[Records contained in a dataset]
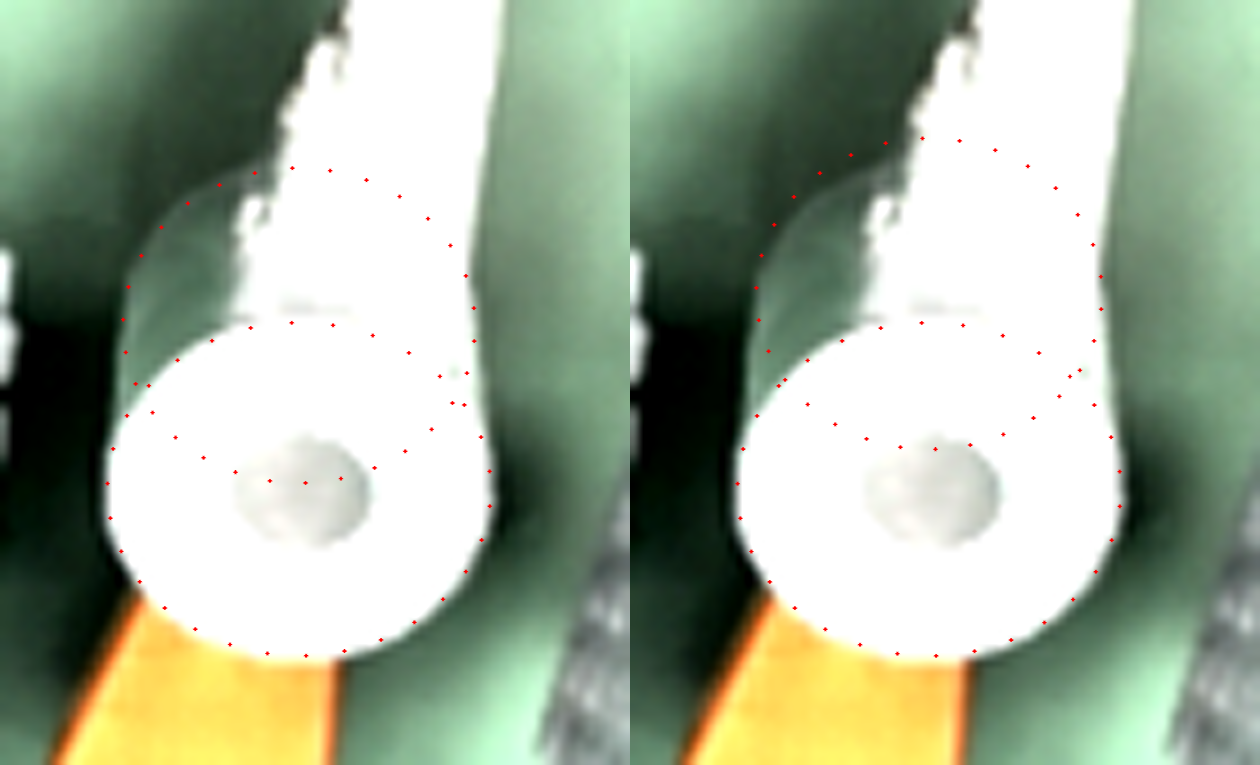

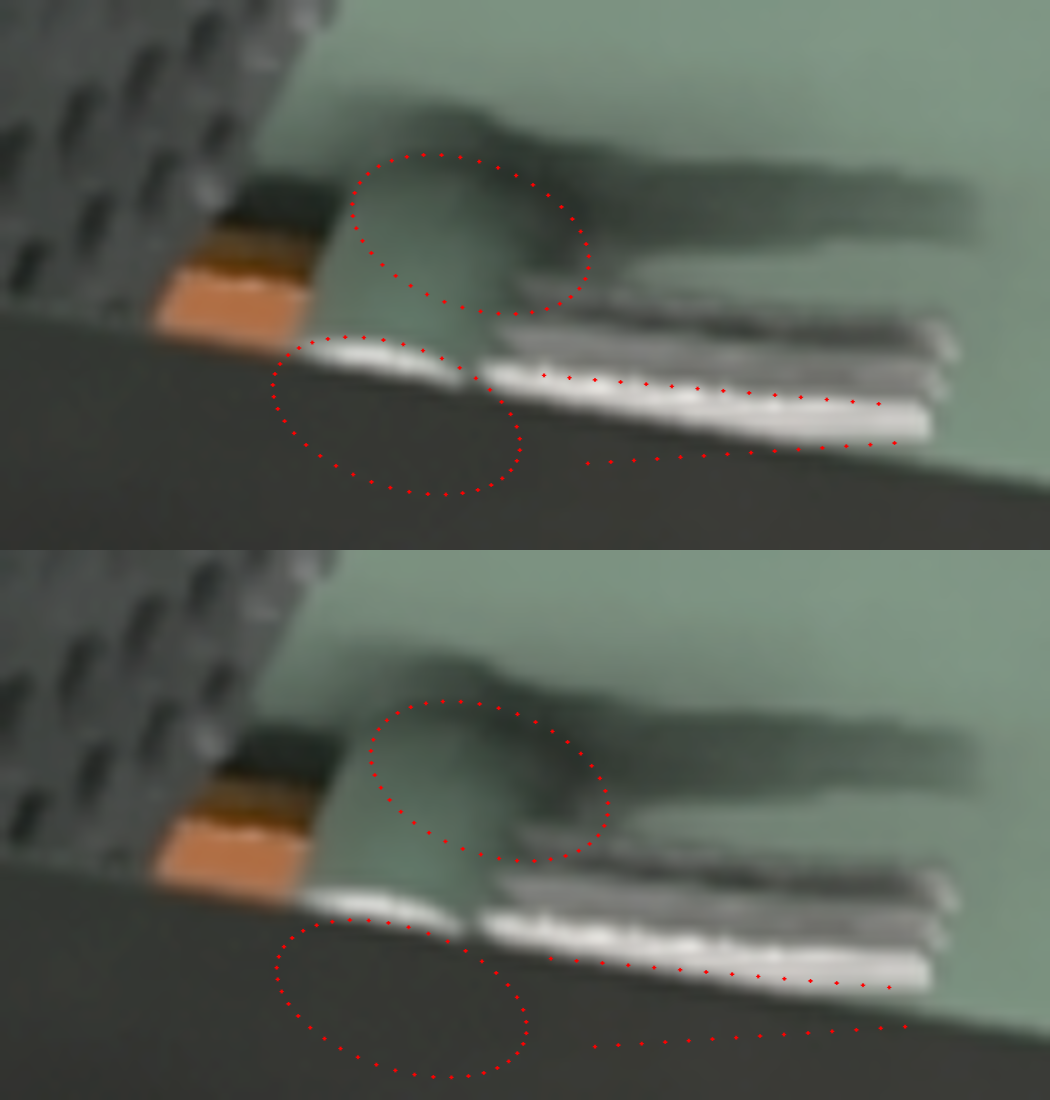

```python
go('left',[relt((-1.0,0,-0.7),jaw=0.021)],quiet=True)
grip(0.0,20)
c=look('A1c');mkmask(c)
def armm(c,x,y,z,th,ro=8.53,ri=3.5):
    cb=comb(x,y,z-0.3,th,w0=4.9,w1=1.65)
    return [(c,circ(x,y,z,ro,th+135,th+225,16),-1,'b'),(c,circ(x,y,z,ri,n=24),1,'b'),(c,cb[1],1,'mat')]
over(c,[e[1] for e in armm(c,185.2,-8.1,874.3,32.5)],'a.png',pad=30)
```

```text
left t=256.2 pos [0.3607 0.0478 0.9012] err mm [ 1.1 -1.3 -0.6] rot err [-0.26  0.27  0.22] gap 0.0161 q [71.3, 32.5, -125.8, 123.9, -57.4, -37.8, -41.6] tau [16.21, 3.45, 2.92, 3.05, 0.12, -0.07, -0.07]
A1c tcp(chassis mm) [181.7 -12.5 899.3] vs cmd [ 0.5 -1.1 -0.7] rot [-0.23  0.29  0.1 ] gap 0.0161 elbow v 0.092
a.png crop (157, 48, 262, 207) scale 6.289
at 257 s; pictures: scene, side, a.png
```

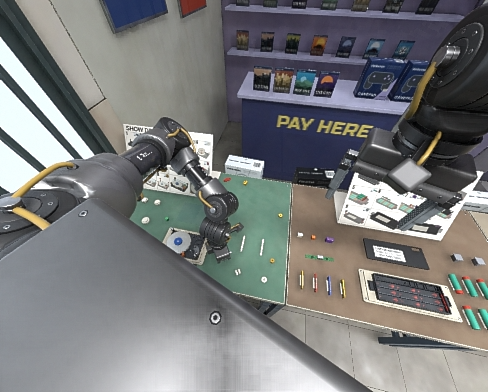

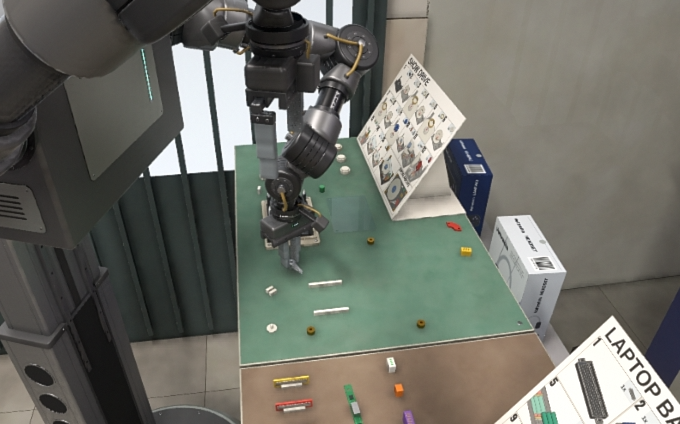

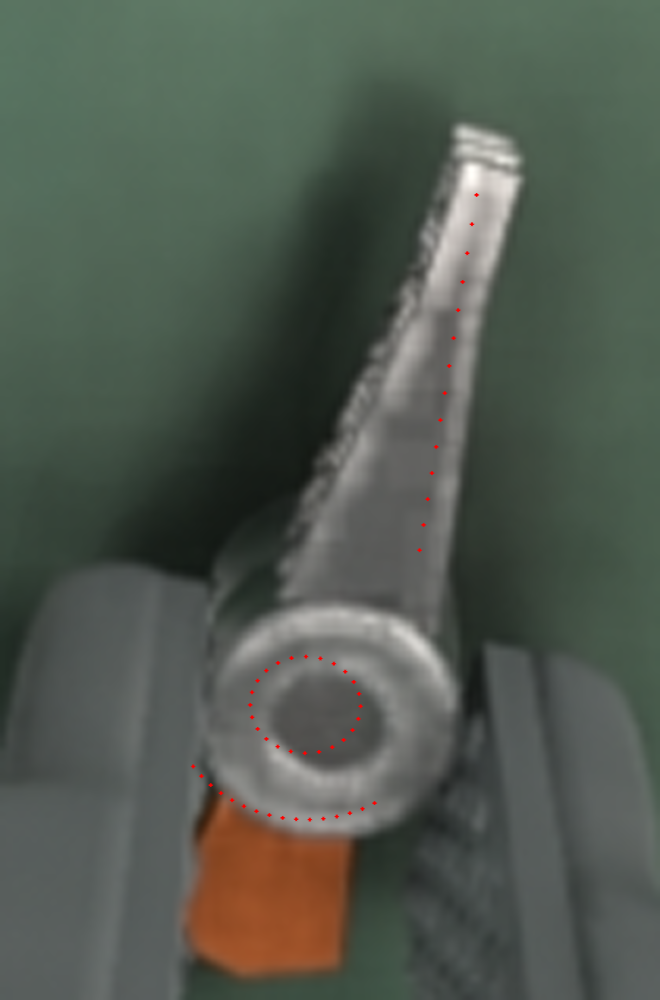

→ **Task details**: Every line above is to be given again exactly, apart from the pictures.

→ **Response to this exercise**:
```python
go('left',[relt((-1.0,0,-0.7),jaw=0.021)],quiet=True)
grip(0.0,20)
c=look('A1c');mkmask(c)
def armm(c,x,y,z,th,ro=8.53,ri=3.5):
    cb=comb(x,y,z-0.3,th,w0=4.9,w1=1.65)
    return [(c,circ(x,y,z,ro,th+135,th+225,16),-1,'b'),(c,circ(x,y,z,ri,n=24),1,'b'),(c,cb[1],1,'mat')]
over(c,[e[1] for e in armm(c,185.2,-8.1,874.3,32.5)],'a.png',pad=30)
```

```text
left t=256.2 pos [0.3607 0.0478 0.9012] err mm [ 1.1 -1.3 -0.6] rot err [-0.26  0.27  0.22] gap 0.0161 q [71.3, 32.5, -125.8, 123.9, -57.4, -37.8, -41.6] tau [16.21, 3.45, 2.92, 3.05, 0.12, -0.07, -0.07]
A1c tcp(chassis mm) [181.7 -12.5 899.3] vs cmd [ 0.5 -1.1 -0.7] rot [-0.23  0.29  0.1 ] gap 0.0161 elbow v 0.092
a.png crop (157, 48, 262, 207) scale 6.289
at 257 s; pictures: scene, side, a.png
```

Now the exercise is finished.